I figured this out using probably the best indicators of combustion efficiency out there, an EGT gauge (exhaust gas temperature). For those that don’t know, an EGT gauge measures the temperature of exhaust gases. Basically this is a measurement of the temperature of the byproducts of combustion. Incomplete combustion results in higher EGTs because more molecules of fuel are not being used as energy for combustion. More complete combustion results in lower EGT’s because all molecules of the fuel are being used strictly as energy for combustion. This can be applied to the power enhancement section of any diesel. The goal of a diesel tuner is to achieve a "grey haze" when a diesel is at WOT (wide open throttle). This means that the ratio of fuel to air is near perfect and thus, the most amount of power your car will make without further air modifications. A "black cloud" means over fueling, high EGT’s and poor combustion efficiency.

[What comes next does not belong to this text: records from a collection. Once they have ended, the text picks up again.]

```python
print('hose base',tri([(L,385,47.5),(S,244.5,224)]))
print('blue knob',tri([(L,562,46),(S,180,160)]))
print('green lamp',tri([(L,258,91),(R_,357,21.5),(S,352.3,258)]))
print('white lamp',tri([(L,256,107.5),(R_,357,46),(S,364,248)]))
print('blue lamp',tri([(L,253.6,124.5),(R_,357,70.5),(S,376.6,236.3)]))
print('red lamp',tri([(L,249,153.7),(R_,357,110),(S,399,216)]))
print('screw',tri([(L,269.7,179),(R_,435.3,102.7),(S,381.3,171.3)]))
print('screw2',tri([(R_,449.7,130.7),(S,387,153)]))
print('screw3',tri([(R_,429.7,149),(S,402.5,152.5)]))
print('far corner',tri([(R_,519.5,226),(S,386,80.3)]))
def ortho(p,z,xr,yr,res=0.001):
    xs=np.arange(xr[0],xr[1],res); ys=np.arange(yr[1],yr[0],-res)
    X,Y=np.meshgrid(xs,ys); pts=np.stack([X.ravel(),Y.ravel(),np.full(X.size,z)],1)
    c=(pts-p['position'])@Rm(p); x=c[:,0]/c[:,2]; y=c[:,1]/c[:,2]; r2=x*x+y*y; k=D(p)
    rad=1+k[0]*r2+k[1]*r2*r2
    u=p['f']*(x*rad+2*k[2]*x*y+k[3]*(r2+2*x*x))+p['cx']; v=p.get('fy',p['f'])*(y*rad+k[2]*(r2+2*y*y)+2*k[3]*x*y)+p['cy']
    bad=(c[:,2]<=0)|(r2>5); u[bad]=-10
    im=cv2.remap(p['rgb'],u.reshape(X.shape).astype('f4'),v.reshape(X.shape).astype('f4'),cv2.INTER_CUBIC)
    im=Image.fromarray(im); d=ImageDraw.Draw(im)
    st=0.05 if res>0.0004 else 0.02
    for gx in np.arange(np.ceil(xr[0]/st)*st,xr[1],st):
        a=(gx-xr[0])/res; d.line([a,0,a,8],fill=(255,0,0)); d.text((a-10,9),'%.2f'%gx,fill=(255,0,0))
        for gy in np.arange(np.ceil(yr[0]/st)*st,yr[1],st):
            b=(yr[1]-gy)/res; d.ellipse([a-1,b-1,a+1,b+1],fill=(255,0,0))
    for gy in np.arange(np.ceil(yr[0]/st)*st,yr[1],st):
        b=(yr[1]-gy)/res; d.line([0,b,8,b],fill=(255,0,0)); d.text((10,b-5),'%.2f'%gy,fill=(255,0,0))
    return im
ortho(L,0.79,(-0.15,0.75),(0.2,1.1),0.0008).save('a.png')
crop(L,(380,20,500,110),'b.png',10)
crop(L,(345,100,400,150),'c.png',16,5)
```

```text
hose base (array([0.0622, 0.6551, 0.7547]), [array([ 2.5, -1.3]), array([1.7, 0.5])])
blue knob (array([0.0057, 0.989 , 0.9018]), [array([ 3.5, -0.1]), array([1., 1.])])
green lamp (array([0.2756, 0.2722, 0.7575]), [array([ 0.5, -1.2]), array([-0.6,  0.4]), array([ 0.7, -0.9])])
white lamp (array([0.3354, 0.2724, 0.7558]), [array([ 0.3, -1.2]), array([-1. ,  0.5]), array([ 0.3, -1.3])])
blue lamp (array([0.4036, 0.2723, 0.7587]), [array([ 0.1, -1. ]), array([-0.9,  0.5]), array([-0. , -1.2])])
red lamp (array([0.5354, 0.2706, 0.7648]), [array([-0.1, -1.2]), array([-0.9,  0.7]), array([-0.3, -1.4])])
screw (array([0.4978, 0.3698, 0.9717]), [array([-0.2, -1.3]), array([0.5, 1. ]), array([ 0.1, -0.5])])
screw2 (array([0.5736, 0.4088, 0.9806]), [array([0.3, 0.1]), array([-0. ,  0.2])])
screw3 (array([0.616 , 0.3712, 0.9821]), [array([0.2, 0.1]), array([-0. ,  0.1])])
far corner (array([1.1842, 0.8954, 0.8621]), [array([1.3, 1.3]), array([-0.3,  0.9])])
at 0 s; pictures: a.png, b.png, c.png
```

So lets apply this theory to that of burning WVO. Prior to the fuel temp resistor mod, I noticed that my EGT’s were running 50-100 deg hotter in situations where I would expect them to be much lower. I also noticed my car to not have as much "pep" when I got into the throttle (designation of retarded timing and not as complete of combustion). After the fuel temp resistor mod, my power came back and my EGT’s are the same.

I cannot stress the importance of the fuel temperature resistor modification enough. Burning WVO comes down to two things, atomization and combustion. These are two easy words to say, but hard to achieve when there are tons of variables that affect it. Timing is a direct related factor of combustion. Bottom line, retarded timing = a bad thing. Low cetane fuels (WVO) are less prone to combust and therefore need advanced timing to compensate, we just learned this above. The fuel temp resistor modification prevents the unwanted affects of retarded timing and returns timing to what a car would operate at 68 degree diesel fuel temps. Timing changes on a continual basis; however, my highway log of timing (requested vs. actual) never registered anything below 0 deg (ATDC after top dead center). The typical range was anywhere from .5 deg – 2.5 deg (BTDC before top dead center) through use of cruise control. This is what we want to achieve.

FALLACY #2

It is worthy to note that the quieter engine while running on WVO is NOT due to vegetable oil being a more lubricating fuel. It is due to retarded timing or combustion not being as volatile. In the case of the TDI engine, both of these factors go hand-in-hand. Advanced timing makes combustion noises louder, retarded timing make them quieter. The noises you hear from a diesel engine are combustion noises. Quieter engine on WVO is not a good thing.